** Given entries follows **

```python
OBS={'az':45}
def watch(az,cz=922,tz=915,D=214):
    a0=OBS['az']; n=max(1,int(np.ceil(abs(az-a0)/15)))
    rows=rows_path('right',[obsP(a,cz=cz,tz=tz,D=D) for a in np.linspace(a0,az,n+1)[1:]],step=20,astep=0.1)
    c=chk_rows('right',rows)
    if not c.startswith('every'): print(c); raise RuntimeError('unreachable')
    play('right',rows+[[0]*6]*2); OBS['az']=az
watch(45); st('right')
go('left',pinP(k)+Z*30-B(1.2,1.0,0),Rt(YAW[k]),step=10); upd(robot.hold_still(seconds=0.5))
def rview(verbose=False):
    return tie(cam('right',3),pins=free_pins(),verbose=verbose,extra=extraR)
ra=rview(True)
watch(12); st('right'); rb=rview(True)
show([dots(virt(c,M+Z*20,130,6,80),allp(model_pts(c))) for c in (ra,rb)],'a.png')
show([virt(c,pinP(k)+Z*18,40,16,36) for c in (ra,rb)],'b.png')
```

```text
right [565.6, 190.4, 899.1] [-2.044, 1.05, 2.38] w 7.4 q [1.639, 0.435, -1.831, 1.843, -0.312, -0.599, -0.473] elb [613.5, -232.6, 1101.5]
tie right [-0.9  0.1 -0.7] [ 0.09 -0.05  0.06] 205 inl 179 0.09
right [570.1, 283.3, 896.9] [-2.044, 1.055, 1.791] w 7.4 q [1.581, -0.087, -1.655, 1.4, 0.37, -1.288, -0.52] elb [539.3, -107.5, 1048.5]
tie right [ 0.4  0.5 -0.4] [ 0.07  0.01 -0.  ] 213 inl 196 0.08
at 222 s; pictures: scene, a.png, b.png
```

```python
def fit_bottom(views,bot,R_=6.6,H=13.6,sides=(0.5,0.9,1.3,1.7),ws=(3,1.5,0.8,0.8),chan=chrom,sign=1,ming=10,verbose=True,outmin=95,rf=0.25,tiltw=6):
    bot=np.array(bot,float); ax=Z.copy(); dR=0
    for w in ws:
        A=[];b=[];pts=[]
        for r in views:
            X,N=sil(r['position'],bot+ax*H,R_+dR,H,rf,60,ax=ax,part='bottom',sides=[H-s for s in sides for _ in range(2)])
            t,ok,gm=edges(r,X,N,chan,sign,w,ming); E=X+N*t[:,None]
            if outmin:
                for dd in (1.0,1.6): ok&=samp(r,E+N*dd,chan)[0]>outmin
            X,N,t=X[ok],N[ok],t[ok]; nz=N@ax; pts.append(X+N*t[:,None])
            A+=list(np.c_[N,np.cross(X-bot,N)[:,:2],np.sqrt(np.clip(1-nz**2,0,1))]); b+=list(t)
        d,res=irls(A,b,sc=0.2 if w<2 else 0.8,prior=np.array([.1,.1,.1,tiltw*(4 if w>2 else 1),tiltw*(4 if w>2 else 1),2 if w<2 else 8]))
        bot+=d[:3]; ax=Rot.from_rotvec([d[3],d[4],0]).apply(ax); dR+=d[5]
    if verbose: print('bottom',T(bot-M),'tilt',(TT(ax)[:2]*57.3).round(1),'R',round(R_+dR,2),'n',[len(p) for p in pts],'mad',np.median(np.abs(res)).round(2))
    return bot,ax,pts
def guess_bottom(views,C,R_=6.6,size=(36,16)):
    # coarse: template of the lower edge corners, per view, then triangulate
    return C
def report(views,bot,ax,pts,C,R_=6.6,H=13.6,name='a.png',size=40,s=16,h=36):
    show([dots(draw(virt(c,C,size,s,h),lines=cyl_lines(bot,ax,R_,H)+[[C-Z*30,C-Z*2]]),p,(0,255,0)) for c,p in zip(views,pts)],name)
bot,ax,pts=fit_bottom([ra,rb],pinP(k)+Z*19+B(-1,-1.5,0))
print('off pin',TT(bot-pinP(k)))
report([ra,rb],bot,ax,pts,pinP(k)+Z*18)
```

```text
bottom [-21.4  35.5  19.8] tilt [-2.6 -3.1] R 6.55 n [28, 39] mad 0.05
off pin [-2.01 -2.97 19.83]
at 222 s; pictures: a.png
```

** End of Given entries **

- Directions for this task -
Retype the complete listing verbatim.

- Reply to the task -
```python
OBS={'az':45}
def watch(az,cz=922,tz=915,D=214):
    a0=OBS['az']; n=max(1,int(np.ceil(abs(az-a0)/15)))
    rows=rows_path('right',[obsP(a,cz=cz,tz=tz,D=D) for a in np.linspace(a0,az,n+1)[1:]],step=20,astep=0.1)
    c=chk_rows('right',rows)
    if not c.startswith('every'): print(c); raise RuntimeError('unreachable')
    play('right',rows+[[0]*6]*2); OBS['az']=az
watch(45); st('right')
go('left',pinP(k)+Z*30-B(1.2,1.0,0),Rt(YAW[k]),step=10); upd(robot.hold_still(seconds=0.5))
def rview(verbose=False):
    return tie(cam('right',3),pins=free_pins(),verbose=verbose,extra=extraR)
ra=rview(True)
watch(12); st('right'); rb=rview(True)
show([dots(virt(c,M+Z*20,130,6,80),allp(model_pts(c))) for c in (ra,rb)],'a.png')
show([virt(c,pinP(k)+Z*18,40,16,36) for c in (ra,rb)],'b.png')
```

```text
right [565.6, 190.4, 899.1] [-2.044, 1.05, 2.38] w 7.4 q [1.639, 0.435, -1.831, 1.843, -0.312, -0.599, -0.473] elb [613.5, -232.6, 1101.5]
tie right [-0.9  0.1 -0.7] [ 0.09 -0.05  0.06] 205 inl 179 0.09
right [570.1, 283.3, 896.9] [-2.044, 1.055, 1.791] w 7.4 q [1.581, -0.087, -1.655, 1.4, 0.37, -1.288, -0.52] elb [539.3, -107.5, 1048.5]
tie right [ 0.4  0.5 -0.4] [ 0.07  0.01 -0.  ] 213 inl 196 0.08
at 222 s; pictures: scene, a.png, b.png
```

```python
def fit_bottom(views,bot,R_=6.6,H=13.6,sides=(0.5,0.9,1.3,1.7),ws=(3,1.5,0.8,0.8),chan=chrom,sign=1,ming=10,verbose=True,outmin=95,rf=0.25,tiltw=6):
    bot=np.array(bot,float); ax=Z.copy(); dR=0
    for w in ws:
        A=[];b=[];pts=[]
        for r in views:
            X,N=sil(r['position'],bot+ax*H,R_+dR,H,rf,60,ax=ax,part='bottom',sides=[H-s for s in sides for _ in range(2)])
            t,ok,gm=edges(r,X,N,chan,sign,w,ming); E=X+N*t[:,None]
            if outmin:
                for dd in (1.0,1.6): ok&=samp(r,E+N*dd,chan)[0]>outmin
            X,N,t=X[ok],N[ok],t[ok]; nz=N@ax; pts.append(X+N*t[:,None])
            A+=list(np.c_[N,np.cross(X-bot,N)[:,:2],np.sqrt(np.clip(1-nz**2,0,1))]); b+=list(t)
        d,res=irls(A,b,sc=0.2 if w<2 else 0.8,prior=np.array([.1,.1,.1,tiltw*(4 if w>2 else 1),tiltw*(4 if w>2 else 1),2 if w<2 else 8]))
        bot+=d[:3]; ax=Rot.from_rotvec([d[3],d[4],0]).apply(ax); dR+=d[5]
    if verbose: print('bottom',T(bot-M),'tilt',(TT(ax)[:2]*57.3).round(1),'R',round(R_+dR,2),'n',[len(p) for p in pts],'mad',np.median(np.abs(res)).round(2))
    return bot,ax,pts
def guess_bottom(views,C,R_=6.6,size=(36,16)):
    # coarse: template of the lower edge corners, per view, then triangulate
    return C
def report(views,bot,ax,pts,C,R_=6.6,H=13.6,name='a.png',size=40,s=16,h=36):
    show([dots(draw(virt(c,C,size,s,h),lines=cyl_lines(bot,ax,R_,H)+[[C-Z*30,C-Z*2]]),p,(0,255,0)) for c,p in zip(views,pts)],name)
bot,ax,pts=fit_bottom([ra,rb],pinP(k)+Z*19+B(-1,-1.5,0))
print('off pin',TT(bot-pinP(k)))
report([ra,rb],bot,ax,pts,pinP(k)+Z*18)
```

```text
bottom [-21.4  35.5  19.8] tilt [-2.6 -3.1] R 6.55 n [28, 39] mad 0.05
off pin [-2.01 -2.97 19.83]
at 222 s; pictures: a.png
```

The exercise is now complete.